PHOENIX-Tightening lending requirements and slowing rent growth are taking their toll on larger multifamily investments. While sales of large, class A complexes are lagging, smaller assets with good value-add potential are attracting more attention.
"From a financing standpoint, it's a lot easier for some of the lenders to underwrite deals that are smaller in nature, probably because they're doing around 30% to 40% equity deals on these," Rue Bax, senior vice president with ICC in Scottsdale, AZ, tells GlobeSt.com.
Brad Goff, principal with Apartment Realty Advisors' Phoenix office, confirms in the past two weeks that there's been a large increase in closings for complexes trading for less than $10 million. The flurry included two complexes in Mesa and two in Phoenix.
The Mesa sales were the 98-unit Albany Apartments at 5801 E. Albany St., trading for $5.51 million, and the 48-unit Dynamic Apartments at 43 N. Harris Dr., also in Mesa, bringing $1.85 million.
In Phoenix, the 26-unit Pecan Tree Apartments at 3325 E. Pinchot Ave. drew $1.3 million and the 120-unit Las Ventanas Apartments at 6801 N. 25th Dr. brought $5.7 million.
Bax points out that the only major multifamily sale to close since the first of the year was the 412-unit Pillar at Desert View in Phoenix for $58.5 million. And that, he adds was well below its $69-million ask.
RealFacts' latest overview for the Phoenix-Mesa-Scottsdale market bears out some of what the experts say. Total transactions of class A assets was pegged at 111 in 2007 versus 138 sales in 2006. Nonetheless, the dollar volume was higher: $3.1 billion in '07 and $3 billion the year before.
Bax speculates larger deals aren't as frequent as before because funds and pension advisers are sitting on the sidelines and taking a wait-and-see attitude. "A lot of the institutional players need the credit markets to open their coffers, so to speak," he says. "The banks just aren't doing deals right now, but that could be resolved during the next quarter."

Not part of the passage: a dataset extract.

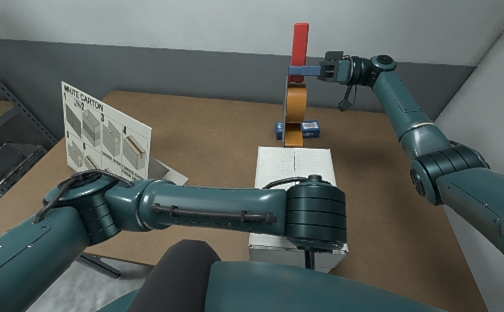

It isn't just credit markets that are hurting multifamily asset sales, though. Goff says Phoenix rent growth is likely to slow up during the next year and investors are a little nervous about that. "We saw 8% to 10% rent growth in 2006, 4% in 2007 and people think it'll be 3% in 2008," he says.

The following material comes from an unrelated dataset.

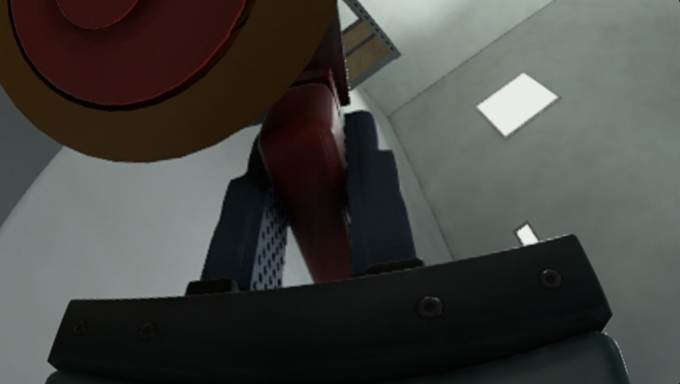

While smaller seems to be better for this crop of investors, value-add seems to be better still. "Folks these days are looking for a property with a story," Bax points out. "Something that might be mismanaged or needs improvement, something they can put money into and improve the rental rate. They're buying with the idea that they'll be holding anywhere from three to five years."

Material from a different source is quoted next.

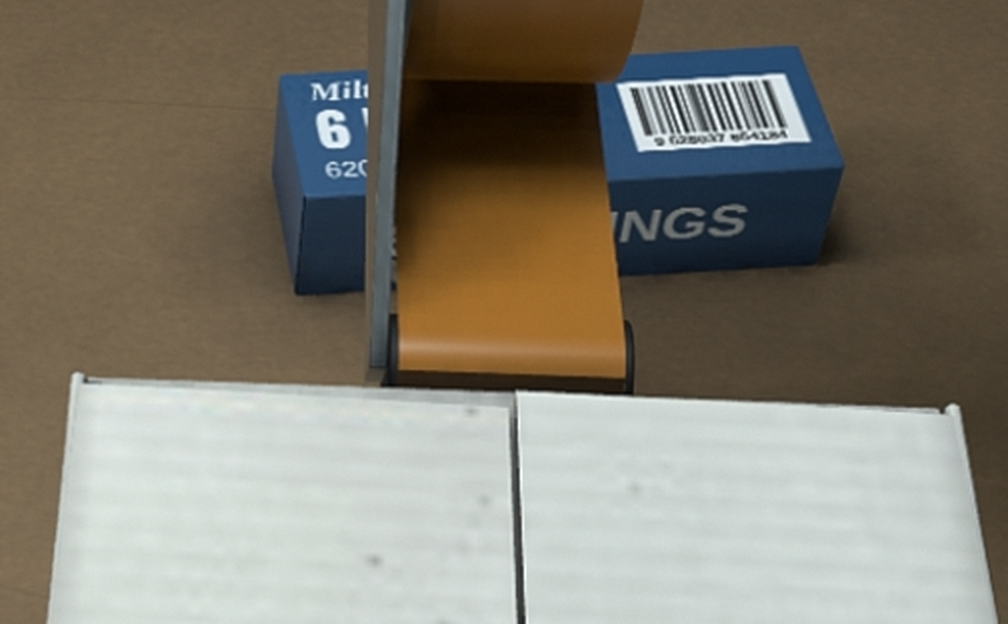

Although the market seems to have stalled from its hot pace of just 18 months ago, neither broker is in panic mode. Bax says that, with underwriting tightening up, the clock has been turned back to 2003 or 2004, a time when buyers were driven more by cap rates and how to improve asset value and cash flow rather than seeing how high an asset on the market could be priced.
Goff agrees cap rates are more important than they were a year ago, with the current trend a correction of the overheated market. "We're back to fundamentals in Phoenix," he adds. "It's likely to be a slow first six months in Phoenix until we can see the direction of rental and investments."